Sumber: Reuters | Editor: Handoyo
KONTAN.CO.ID - WASHINGTON. Presiden Amerika Serikat Donald Trump pada hari Senin menandatangani perintah eksekutif yang bertujuan menekan harga obat resep di AS agar setara dengan harga internasional, khususnya yang dibayar negara-negara maju lainnya.
Kebijakan ini menargetkan perusahaan farmasi agar menurunkan harga dalam 30 hari ke depan atau menghadapi tindakan lebih lanjut dari pemerintah.
“Semua orang harus membayar harga yang sama,” ujar Trump dalam konferensi pers.
Ia menambahkan bahwa pemerintah dapat memberlakukan tarif jika perusahaan tidak menyesuaikan harga mereka.
Harga Obat AS Tertinggi di Dunia: Trump Targetkan Pemangkasan hingga 90%
Amerika Serikat dikenal membayar harga obat hampir tiga kali lipat dibanding negara-negara maju lainnya.
Baca Juga: Trump Memulai Kunjungan Bersejarah ke Negara-Negara Teluk, Ini Misi Utamanya
Trump menyebutkan bahwa ia menargetkan pemotongan harga obat antara 59% hingga 90%, sebagai bagian dari janji kampanyenya untuk melawan inflasi dan menurunkan biaya hidup, termasuk harga bahan pokok seperti telur dan bensin.
Kisah pribadi turut memotivasi langkah ini.

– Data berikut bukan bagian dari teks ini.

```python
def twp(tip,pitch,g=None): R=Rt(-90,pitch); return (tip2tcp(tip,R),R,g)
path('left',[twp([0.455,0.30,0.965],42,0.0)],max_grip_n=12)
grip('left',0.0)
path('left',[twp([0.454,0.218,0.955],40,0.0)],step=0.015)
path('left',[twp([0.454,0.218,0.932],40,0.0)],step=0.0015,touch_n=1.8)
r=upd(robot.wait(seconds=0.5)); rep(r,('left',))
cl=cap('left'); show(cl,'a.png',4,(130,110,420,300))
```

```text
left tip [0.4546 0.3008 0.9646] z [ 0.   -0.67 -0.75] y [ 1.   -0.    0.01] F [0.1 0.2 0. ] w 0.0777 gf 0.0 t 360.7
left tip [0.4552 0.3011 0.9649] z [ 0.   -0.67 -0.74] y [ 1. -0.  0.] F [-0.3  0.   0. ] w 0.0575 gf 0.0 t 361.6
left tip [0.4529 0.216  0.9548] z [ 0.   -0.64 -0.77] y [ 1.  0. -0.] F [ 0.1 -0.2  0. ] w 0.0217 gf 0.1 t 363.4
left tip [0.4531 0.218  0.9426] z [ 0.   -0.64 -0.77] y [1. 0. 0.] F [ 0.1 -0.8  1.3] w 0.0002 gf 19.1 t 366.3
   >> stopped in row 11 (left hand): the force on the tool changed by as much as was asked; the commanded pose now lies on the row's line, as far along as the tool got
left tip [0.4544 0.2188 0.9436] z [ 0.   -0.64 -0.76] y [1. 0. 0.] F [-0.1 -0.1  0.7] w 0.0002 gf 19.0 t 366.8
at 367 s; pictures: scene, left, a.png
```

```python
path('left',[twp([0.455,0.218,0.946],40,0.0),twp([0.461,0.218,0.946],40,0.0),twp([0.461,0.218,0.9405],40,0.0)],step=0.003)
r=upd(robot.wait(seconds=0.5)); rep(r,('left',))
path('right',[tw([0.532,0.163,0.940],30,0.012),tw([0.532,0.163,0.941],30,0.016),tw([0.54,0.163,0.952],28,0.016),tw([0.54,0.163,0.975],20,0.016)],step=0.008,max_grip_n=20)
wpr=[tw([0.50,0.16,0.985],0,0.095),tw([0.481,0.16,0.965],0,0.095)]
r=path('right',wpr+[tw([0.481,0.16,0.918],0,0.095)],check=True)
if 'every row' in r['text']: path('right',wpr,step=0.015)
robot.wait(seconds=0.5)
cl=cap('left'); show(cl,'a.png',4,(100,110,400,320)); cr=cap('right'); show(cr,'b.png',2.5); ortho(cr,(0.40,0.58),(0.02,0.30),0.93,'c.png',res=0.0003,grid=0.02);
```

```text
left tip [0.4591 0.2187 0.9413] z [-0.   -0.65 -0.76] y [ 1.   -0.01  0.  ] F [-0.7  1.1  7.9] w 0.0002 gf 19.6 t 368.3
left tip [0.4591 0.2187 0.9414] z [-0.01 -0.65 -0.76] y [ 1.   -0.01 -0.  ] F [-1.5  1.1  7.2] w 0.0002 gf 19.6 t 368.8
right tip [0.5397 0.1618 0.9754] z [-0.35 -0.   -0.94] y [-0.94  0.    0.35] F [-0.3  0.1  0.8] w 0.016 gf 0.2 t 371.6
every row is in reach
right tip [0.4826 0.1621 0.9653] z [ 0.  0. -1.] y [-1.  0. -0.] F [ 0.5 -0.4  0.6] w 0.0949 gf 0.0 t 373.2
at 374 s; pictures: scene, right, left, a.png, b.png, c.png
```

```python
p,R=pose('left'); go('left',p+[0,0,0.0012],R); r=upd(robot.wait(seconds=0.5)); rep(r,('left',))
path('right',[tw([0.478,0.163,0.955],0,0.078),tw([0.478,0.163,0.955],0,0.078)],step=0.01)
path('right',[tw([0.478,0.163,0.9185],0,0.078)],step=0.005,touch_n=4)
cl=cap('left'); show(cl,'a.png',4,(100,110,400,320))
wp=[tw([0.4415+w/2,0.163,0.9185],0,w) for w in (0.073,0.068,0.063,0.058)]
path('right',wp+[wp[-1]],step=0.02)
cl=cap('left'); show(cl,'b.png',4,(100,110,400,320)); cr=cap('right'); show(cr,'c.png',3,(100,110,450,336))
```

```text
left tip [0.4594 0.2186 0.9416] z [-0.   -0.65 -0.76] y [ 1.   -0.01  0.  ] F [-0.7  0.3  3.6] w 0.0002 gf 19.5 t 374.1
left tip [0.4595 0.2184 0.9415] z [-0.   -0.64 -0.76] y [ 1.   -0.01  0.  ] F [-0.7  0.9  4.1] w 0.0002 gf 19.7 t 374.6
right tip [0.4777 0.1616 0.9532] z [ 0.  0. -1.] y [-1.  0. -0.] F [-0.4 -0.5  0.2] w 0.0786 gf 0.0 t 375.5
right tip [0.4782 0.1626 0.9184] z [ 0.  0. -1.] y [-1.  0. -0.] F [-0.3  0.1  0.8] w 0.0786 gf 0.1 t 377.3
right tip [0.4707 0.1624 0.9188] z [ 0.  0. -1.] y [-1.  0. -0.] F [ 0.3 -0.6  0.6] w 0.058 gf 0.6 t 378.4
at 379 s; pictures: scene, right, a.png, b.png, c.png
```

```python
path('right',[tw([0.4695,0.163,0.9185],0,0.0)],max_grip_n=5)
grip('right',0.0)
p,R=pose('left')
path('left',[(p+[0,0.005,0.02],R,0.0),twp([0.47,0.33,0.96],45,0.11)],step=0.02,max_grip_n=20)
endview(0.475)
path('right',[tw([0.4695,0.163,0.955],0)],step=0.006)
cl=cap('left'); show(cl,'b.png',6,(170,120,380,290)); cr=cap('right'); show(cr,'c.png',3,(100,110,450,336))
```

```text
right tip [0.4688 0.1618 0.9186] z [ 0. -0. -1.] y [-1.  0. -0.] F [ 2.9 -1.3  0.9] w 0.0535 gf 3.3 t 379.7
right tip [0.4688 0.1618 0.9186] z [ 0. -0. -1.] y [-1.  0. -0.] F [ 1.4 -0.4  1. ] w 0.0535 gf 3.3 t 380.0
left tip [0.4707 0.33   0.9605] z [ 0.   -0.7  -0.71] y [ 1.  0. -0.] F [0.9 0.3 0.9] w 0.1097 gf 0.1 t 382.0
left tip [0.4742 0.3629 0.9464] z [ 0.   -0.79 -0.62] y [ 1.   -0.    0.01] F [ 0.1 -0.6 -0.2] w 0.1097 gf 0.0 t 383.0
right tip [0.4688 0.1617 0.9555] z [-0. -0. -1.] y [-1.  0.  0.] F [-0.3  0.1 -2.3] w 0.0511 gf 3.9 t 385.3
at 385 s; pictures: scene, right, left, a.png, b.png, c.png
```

Seorang teman Trump dikabarkan membayar US$88 untuk suntikan penurun berat badan di London, sementara harga yang sama di AS mencapai US$1.300.
Respons Pasar: Saham Farmasi Pulih Setelah Ketidakpastian Mereda
Meskipun perintah ini awalnya mengguncang pasar, saham perusahaan farmasi seperti Merck, Pfizer, Gilead Sciences, dan Eli Lilly justru mengalami kenaikan setelah rincian perintah tidak seburuk yang dikhawatirkan investor.
Analis menyebutkan bahwa perintah tersebut kurang spesifik dalam hal implementasi, sehingga masih terdapat ketidakjelasan mengenai efektivitasnya.
Strategi Tambahan: Impor Obat, Kontrol Ekspor, dan Belanja Langsung Konsumen
Perintah eksekutif Trump juga mencakup beberapa langkah potensial lainnya:
-
Memfasilitasi program pembelian langsung oleh konsumen dari produsen atau negara lain dengan harga internasional.
-
Merevisi kebijakan ekspor bahan baku dan obat-obatan yang menyebabkan ketimpangan harga.
-
Mempertimbangkan pembatasan ekspor jika terbukti berdampak pada harga domestik.
Baca Juga: Trump Kunjungi Putra Mahkota Saudi dalam Lawatan ke Timur Tengah, Bahas Apa Saja?
Penolakan Industri Farmasi: “Resep Gagal bagi Amerika”
Organisasi dagang farmasi dan bioteknologi langsung mengkritik kebijakan ini. CEO PhRMA, Stephen Ubl, menyebut kebijakan ini sebagai:
“Mengimpor harga dari negara-negara sosialis adalah kesepakatan buruk bagi pasien dan pekerja Amerika. Ini akan mengurangi pengembangan pengobatan dan investasi inovasi.”
Ubl juga menyalahkan negara-negara lain yang dianggap tidak membayar "bagian adil" dan menyebut perantara sebagai penyebab utama kenaikan harga bagi pasien AS.
Penegakan Hukum dan Potensi Gugatan Hukum Massal
Trump juga mengarahkan Komisi Perdagangan Federal (FTC) untuk menindak praktik anti-kompetitif, seperti kesepakatan antara produsen obat paten dan generik untuk menunda masuknya versi murah ke pasar.
Namun, para ahli hukum memperkirakan perintah ini akan menghadapi gugatan hukum besar, terutama jika melampaui batas hukum yang diizinkan, seperti impor obat secara langsung oleh konsumen.
“Saat tindakan nyata diambil dan perusahaan benar-benar merasa harus menurunkan harga, saat itulah gelombang litigasi akan dimulai,” kata Lawrence Gostin, profesor hukum kesehatan dari Georgetown Law.
Baca Juga: Kabar Baik! Kesepakatan Tarif AS-China Redakan Ancaman Resesi
FTC dan Koordinasi Antarlembaga: Perang Baru Terhadap Monopoli Farmasi
FTC menyatakan dukungannya atas langkah tersebut. Juru bicara Joe Simonson mengatakan:
“Amerika lelah dipermainkan. FTC akan menjadi mitra bangga dalam upaya baru ini.”
FTC sebelumnya telah diperintahkan untuk mengadakan sesi dengar pendapat dengan lembaga lain untuk meninjau praktik persaingan usaha di industri farmasi.